In november van dat jaar vertrok Judar met zijn leger en karavaan uit Marrakesh. Het kostte hen 135 dagen om de Sahara over te steken. Ongeveer de helft van zijn troepen was Judar al aan het woestijnzand verloren voor hij de wapens opnam. Op 13 maart 1591 vond de Slag bij Tondibi plaats waar Judar het haastig samengeraapte leger van Askia Ishaq II wist te verslaan. Judar trok vervolgens Gao binnen, maar zijn leger raakte daar gedemoraliseerd door het gebrek aan rijkdom dat kon worden geplunderd. Ishaq II probeerde Judar tot een bestand te bewegen en hij stuurde dit voorstel door naar sultan al-Mansur met de mededeling dat de Songhai niet zo rijk waren als gedacht.[2]

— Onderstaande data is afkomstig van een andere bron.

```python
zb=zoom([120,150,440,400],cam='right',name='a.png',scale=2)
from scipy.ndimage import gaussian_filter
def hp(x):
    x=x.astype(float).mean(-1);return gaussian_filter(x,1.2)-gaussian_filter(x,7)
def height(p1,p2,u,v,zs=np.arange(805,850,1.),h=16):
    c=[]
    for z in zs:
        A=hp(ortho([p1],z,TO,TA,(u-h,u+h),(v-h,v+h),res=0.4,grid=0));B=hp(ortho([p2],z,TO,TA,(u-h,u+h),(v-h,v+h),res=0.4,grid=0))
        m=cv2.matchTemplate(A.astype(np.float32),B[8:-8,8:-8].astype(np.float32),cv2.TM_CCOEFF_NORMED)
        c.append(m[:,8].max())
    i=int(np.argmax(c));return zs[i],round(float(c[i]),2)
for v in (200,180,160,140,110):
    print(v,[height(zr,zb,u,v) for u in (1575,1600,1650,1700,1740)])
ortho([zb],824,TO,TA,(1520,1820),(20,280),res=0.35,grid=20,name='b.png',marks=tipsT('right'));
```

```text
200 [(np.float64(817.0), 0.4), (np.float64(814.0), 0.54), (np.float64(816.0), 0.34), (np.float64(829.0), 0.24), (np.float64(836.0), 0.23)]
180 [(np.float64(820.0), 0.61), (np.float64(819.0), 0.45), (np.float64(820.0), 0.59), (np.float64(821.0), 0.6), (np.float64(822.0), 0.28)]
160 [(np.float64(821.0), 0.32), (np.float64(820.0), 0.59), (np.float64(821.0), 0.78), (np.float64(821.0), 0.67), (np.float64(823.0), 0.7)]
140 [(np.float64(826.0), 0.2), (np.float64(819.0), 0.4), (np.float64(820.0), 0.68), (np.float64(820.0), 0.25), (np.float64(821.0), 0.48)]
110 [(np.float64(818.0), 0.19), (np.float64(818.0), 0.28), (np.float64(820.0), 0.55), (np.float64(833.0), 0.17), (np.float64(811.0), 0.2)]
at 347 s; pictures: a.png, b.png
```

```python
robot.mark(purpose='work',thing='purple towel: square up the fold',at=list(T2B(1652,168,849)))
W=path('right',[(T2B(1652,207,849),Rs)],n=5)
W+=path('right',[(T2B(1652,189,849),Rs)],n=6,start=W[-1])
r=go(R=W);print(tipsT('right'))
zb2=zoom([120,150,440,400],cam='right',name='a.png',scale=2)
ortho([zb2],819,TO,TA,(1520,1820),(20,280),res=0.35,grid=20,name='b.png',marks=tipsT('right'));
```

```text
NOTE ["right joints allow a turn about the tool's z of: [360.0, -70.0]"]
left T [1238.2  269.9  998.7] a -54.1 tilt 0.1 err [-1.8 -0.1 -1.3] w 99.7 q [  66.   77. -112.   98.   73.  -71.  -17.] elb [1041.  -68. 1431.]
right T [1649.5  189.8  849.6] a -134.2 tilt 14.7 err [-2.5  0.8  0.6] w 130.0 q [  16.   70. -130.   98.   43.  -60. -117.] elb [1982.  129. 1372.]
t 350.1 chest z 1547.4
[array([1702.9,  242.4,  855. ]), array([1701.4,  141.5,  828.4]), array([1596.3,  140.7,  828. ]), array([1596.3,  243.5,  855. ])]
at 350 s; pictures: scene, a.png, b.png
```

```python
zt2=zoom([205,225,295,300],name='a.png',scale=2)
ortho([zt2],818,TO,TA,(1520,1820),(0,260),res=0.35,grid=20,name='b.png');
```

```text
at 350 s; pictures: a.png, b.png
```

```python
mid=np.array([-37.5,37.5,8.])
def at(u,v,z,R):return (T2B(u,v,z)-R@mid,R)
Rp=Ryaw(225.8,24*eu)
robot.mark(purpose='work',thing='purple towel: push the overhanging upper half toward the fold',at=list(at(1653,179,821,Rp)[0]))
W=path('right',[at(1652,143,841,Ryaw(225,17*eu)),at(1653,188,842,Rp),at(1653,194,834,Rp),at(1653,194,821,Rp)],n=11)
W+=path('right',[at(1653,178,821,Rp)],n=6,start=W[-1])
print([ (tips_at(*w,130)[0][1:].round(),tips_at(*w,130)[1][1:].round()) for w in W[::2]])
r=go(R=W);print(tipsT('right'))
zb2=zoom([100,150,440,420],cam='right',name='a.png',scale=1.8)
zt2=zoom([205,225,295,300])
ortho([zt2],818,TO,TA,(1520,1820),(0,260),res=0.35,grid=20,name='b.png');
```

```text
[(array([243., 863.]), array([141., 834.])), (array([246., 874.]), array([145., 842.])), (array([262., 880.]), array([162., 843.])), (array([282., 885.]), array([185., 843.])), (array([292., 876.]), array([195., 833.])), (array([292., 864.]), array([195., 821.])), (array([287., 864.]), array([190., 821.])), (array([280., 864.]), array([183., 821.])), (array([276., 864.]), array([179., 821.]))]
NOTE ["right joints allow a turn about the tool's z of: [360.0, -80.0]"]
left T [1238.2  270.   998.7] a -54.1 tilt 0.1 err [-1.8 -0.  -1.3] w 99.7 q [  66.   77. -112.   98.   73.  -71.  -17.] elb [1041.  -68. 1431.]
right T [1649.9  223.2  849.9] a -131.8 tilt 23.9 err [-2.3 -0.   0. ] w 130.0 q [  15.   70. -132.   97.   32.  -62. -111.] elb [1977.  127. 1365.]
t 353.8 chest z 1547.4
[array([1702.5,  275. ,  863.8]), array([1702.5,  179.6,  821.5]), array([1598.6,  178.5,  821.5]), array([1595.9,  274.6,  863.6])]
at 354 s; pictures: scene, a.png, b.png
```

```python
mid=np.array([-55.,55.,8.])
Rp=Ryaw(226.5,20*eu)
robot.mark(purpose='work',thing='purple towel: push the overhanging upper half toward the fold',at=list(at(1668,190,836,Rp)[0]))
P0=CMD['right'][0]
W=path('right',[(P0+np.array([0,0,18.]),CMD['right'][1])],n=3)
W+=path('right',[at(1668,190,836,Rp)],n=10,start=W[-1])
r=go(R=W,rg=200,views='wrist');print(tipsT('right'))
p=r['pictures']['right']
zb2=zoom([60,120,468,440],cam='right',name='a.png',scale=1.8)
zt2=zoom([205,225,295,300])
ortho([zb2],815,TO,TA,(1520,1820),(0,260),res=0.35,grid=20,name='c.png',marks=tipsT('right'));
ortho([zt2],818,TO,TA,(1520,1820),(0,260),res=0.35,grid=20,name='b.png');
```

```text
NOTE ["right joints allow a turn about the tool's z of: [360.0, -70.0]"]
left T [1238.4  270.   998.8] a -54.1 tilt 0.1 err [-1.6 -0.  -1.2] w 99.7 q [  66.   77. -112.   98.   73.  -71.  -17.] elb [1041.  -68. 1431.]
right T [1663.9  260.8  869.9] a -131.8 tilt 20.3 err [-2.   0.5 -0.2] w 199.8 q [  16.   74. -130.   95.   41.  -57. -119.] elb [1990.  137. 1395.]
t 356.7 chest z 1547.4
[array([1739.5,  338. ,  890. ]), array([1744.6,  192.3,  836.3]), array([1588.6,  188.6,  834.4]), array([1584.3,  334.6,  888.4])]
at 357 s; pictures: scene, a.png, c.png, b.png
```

Nadat al-Mansur dit bericht kreeg onthief de sultan Judar van zijn commando, omdat de sultan boos was dat Judar niet zoals afgesproken het land had bezet. Al-Mansur benoemde vervolgens Mahmud Zarqun Pasja tot de commandant en Judar zou als zijn assistent optreden. Toch zou Mahmud het niet lang in de regio uithouden en de sultan zou diverse pasja's naar de regio sturen, maar velen van hen kwamen voortijdig aan hun einde, waarschijnlijk door toedoen van Judar. In 1599 werd Judar eindelijk teruggeroepen naar Marokko en hij keerde met een rijke karavaan huiswaarts.[2]

Nadat al-Mansur in 1603 overleed brak er een burgeroorlog tussen de zoons van al-Mansur en tijdens deze strijd werd Judar in Marrakesh onthoofd in opdracht van Moulay Abdallah, een kleinzoon van de overleden sultan.[2]